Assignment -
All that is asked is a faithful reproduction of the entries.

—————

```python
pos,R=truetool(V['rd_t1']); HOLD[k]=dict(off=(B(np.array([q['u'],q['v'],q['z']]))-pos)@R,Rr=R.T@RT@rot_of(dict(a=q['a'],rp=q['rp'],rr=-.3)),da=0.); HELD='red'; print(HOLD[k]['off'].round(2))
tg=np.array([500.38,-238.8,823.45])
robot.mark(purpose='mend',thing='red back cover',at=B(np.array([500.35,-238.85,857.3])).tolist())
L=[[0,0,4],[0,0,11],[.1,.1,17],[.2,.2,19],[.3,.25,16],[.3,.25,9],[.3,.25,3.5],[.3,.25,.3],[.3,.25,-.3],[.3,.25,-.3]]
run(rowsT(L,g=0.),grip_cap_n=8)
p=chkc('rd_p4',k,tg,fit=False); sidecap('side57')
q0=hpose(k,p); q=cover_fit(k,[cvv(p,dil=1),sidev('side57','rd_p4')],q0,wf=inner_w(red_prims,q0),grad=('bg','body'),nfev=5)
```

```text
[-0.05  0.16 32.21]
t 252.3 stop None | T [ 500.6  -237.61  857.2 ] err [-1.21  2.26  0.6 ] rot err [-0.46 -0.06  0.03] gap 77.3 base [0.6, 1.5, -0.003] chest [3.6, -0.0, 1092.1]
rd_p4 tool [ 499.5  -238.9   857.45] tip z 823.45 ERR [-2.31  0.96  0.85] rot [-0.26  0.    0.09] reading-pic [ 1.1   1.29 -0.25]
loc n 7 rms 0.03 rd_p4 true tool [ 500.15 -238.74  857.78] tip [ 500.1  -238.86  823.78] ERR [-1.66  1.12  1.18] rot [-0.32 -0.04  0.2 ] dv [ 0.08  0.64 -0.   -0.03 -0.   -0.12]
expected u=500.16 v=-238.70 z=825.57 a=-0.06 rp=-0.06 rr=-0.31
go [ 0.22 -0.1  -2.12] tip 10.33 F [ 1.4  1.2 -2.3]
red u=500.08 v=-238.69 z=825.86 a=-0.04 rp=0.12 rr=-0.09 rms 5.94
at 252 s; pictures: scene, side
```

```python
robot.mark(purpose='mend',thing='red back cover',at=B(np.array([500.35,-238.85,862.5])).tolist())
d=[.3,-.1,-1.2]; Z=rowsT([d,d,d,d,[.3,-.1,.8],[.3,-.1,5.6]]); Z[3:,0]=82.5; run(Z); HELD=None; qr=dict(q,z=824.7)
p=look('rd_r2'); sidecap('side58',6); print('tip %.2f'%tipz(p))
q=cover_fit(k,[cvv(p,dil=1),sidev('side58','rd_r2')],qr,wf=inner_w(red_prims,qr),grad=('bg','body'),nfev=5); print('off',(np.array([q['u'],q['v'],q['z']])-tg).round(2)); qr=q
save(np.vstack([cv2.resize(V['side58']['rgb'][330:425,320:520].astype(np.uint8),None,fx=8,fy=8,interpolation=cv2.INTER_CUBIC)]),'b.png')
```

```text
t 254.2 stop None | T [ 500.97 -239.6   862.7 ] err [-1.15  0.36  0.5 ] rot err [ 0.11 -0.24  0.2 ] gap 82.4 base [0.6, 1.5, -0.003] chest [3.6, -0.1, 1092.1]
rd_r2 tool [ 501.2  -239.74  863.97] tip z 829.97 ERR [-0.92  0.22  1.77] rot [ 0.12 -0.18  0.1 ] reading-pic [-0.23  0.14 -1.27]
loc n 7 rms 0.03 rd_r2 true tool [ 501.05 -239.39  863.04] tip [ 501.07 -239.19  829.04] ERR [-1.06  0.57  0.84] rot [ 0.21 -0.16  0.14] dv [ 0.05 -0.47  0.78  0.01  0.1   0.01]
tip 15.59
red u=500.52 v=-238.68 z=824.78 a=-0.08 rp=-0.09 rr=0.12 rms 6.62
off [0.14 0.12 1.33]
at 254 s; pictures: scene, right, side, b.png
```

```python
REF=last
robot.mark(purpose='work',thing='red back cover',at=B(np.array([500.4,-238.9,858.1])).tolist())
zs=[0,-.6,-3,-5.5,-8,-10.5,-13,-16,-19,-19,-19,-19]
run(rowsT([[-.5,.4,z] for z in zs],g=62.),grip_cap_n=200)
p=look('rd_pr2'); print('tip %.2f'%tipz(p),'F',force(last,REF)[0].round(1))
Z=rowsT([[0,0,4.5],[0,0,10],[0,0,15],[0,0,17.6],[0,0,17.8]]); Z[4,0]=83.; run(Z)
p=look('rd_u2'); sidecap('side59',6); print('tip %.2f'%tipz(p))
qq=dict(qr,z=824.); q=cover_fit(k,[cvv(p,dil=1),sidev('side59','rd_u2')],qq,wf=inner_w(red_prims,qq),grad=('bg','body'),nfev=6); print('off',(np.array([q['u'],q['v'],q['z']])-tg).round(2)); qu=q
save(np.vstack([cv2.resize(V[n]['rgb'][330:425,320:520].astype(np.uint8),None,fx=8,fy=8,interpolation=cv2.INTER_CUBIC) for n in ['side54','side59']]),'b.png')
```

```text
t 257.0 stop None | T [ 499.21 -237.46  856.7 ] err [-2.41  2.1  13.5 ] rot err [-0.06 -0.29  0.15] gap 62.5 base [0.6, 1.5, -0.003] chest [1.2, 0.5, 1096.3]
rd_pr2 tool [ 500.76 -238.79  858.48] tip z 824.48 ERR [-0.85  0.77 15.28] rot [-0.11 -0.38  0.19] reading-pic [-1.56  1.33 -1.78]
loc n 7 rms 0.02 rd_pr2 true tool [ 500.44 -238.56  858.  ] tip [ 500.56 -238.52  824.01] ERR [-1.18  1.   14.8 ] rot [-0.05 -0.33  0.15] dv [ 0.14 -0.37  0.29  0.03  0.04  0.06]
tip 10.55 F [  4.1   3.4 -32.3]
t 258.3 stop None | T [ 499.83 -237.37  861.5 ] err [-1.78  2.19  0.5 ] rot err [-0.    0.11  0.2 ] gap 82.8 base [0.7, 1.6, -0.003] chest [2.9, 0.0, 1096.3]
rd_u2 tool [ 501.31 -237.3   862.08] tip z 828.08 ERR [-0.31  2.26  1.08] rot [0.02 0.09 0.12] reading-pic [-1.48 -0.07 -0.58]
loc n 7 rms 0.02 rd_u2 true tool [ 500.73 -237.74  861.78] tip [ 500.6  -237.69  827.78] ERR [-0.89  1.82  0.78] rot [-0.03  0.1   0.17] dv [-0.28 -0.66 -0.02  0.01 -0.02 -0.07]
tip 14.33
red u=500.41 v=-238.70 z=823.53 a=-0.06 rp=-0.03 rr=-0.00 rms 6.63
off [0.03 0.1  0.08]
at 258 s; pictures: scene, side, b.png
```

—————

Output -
```python
pos,R=truetool(V['rd_t1']); HOLD[k]=dict(off=(B(np.array([q['u'],q['v'],q['z']]))-pos)@R,Rr=R.T@RT@rot_of(dict(a=q['a'],rp=q['rp'],rr=-.3)),da=0.); HELD='red'; print(HOLD[k]['off'].round(2))
tg=np.array([500.38,-238.8,823.45])
robot.mark(purpose='mend',thing='red back cover',at=B(np.array([500.35,-238.85,857.3])).tolist())
L=[[0,0,4],[0,0,11],[.1,.1,17],[.2,.2,19],[.3,.25,16],[.3,.25,9],[.3,.25,3.5],[.3,.25,.3],[.3,.25,-.3],[.3,.25,-.3]]
run(rowsT(L,g=0.),grip_cap_n=8)
p=chkc('rd_p4',k,tg,fit=False); sidecap('side57')
q0=hpose(k,p); q=cover_fit(k,[cvv(p,dil=1),sidev('side57','rd_p4')],q0,wf=inner_w(red_prims,q0),grad=('bg','body'),nfev=5)
```

```text
[-0.05  0.16 32.21]
t 252.3 stop None | T [ 500.6  -237.61  857.2 ] err [-1.21  2.26  0.6 ] rot err [-0.46 -0.06  0.03] gap 77.3 base [0.6, 1.5, -0.003] chest [3.6, -0.0, 1092.1]
rd_p4 tool [ 499.5  -238.9   857.45] tip z 823.45 ERR [-2.31  0.96  0.85] rot [-0.26  0.    0.09] reading-pic [ 1.1   1.29 -0.25]
loc n 7 rms 0.03 rd_p4 true tool [ 500.15 -238.74  857.78] tip [ 500.1  -238.86  823.78] ERR [-1.66  1.12  1.18] rot [-0.32 -0.04  0.2 ] dv [ 0.08  0.64 -0.   -0.03 -0.   -0.12]
expected u=500.16 v=-238.70 z=825.57 a=-0.06 rp=-0.06 rr=-0.31
go [ 0.22 -0.1  -2.12] tip 10.33 F [ 1.4  1.2 -2.3]
red u=500.08 v=-238.69 z=825.86 a=-0.04 rp=0.12 rr=-0.09 rms 5.94
at 252 s; pictures: scene, side
```

```python
robot.mark(purpose='mend',thing='red back cover',at=B(np.array([500.35,-238.85,862.5])).tolist())
d=[.3,-.1,-1.2]; Z=rowsT([d,d,d,d,[.3,-.1,.8],[.3,-.1,5.6]]); Z[3:,0]=82.5; run(Z); HELD=None; qr=dict(q,z=824.7)
p=look('rd_r2'); sidecap('side58',6); print('tip %.2f'%tipz(p))
q=cover_fit(k,[cvv(p,dil=1),sidev('side58','rd_r2')],qr,wf=inner_w(red_prims,qr),grad=('bg','body'),nfev=5); print('off',(np.array([q['u'],q['v'],q['z']])-tg).round(2)); qr=q
save(np.vstack([cv2.resize(V['side58']['rgb'][330:425,320:520].astype(np.uint8),None,fx=8,fy=8,interpolation=cv2.INTER_CUBIC)]),'b.png')
```

```text
t 254.2 stop None | T [ 500.97 -239.6   862.7 ] err [-1.15  0.36  0.5 ] rot err [ 0.11 -0.24  0.2 ] gap 82.4 base [0.6, 1.5, -0.003] chest [3.6, -0.1, 1092.1]
rd_r2 tool [ 501.2  -239.74  863.97] tip z 829.97 ERR [-0.92  0.22  1.77] rot [ 0.12 -0.18  0.1 ] reading-pic [-0.23  0.14 -1.27]
loc n 7 rms 0.03 rd_r2 true tool [ 501.05 -239.39  863.04] tip [ 501.07 -239.19  829.04] ERR [-1.06  0.57  0.84] rot [ 0.21 -0.16  0.14] dv [ 0.05 -0.47  0.78  0.01  0.1   0.01]
tip 15.59
red u=500.52 v=-238.68 z=824.78 a=-0.08 rp=-0.09 rr=0.12 rms 6.62
off [0.14 0.12 1.33]
at 254 s; pictures: scene, right, side, b.png
```

```python
REF=last
robot.mark(purpose='work',thing='red back cover',at=B(np.array([500.4,-238.9,858.1])).tolist())
zs=[0,-.6,-3,-5.5,-8,-10.5,-13,-16,-19,-19,-19,-19]
run(rowsT([[-.5,.4,z] for z in zs],g=62.),grip_cap_n=200)
p=look('rd_pr2'); print('tip %.2f'%tipz(p),'F',force(last,REF)[0].round(1))
Z=rowsT([[0,0,4.5],[0,0,10],[0,0,15],[0,0,17.6],[0,0,17.8]]); Z[4,0]=83.; run(Z)
p=look('rd_u2'); sidecap('side59',6); print('tip %.2f'%tipz(p))
qq=dict(qr,z=824.); q=cover_fit(k,[cvv(p,dil=1),sidev('side59','rd_u2')],qq,wf=inner_w(red_prims,qq),grad=('bg','body'),nfev=6); print('off',(np.array([q['u'],q['v'],q['z']])-tg).round(2)); qu=q
save(np.vstack([cv2.resize(V[n]['rgb'][330:425,320:520].astype(np.uint8),None,fx=8,fy=8,interpolation=cv2.INTER_CUBIC) for n in ['side54','side59']]),'b.png')
```

```text
t 257.0 stop None | T [ 499.21 -237.46  856.7 ] err [-2.41  2.1  13.5 ] rot err [-0.06 -0.29  0.15] gap 62.5 base [0.6, 1.5, -0.003] chest [1.2, 0.5, 1096.3]
rd_pr2 tool [ 500.76 -238.79  858.48] tip z 824.48 ERR [-0.85  0.77 15.28] rot [-0.11 -0.38  0.19] reading-pic [-1.56  1.33 -1.78]
loc n 7 rms 0.02 rd_pr2 true tool [ 500.44 -238.56  858.  ] tip [ 500.56 -238.52  824.01] ERR [-1.18  1.   14.8 ] rot [-0.05 -0.33  0.15] dv [ 0.14 -0.37  0.29  0.03  0.04  0.06]
tip 10.55 F [  4.1   3.4 -32.3]
t 258.3 stop None | T [ 499.83 -237.37  861.5 ] err [-1.78  2.19  0.5 ] rot err [-0.    0.11  0.2 ] gap 82.8 base [0.7, 1.6, -0.003] chest [2.9, 0.0, 1096.3]
rd_u2 tool [ 501.31 -237.3   862.08] tip z 828.08 ERR [-0.31  2.26  1.08] rot [0.02 0.09 0.12] reading-pic [-1.48 -0.07 -0.58]
loc n 7 rms 0.02 rd_u2 true tool [ 500.73 -237.74  861.78] tip [ 500.6  -237.69  827.78] ERR [-0.89  1.82  0.78] rot [-0.03  0.1   0.17] dv [-0.28 -0.66 -0.02  0.01 -0.02 -0.07]
tip 14.33
red u=500.41 v=-238.70 z=823.53 a=-0.06 rp=-0.03 rr=-0.00 rms 6.63
off [0.03 0.1  0.08]
at 258 s; pictures: scene, side, b.png
```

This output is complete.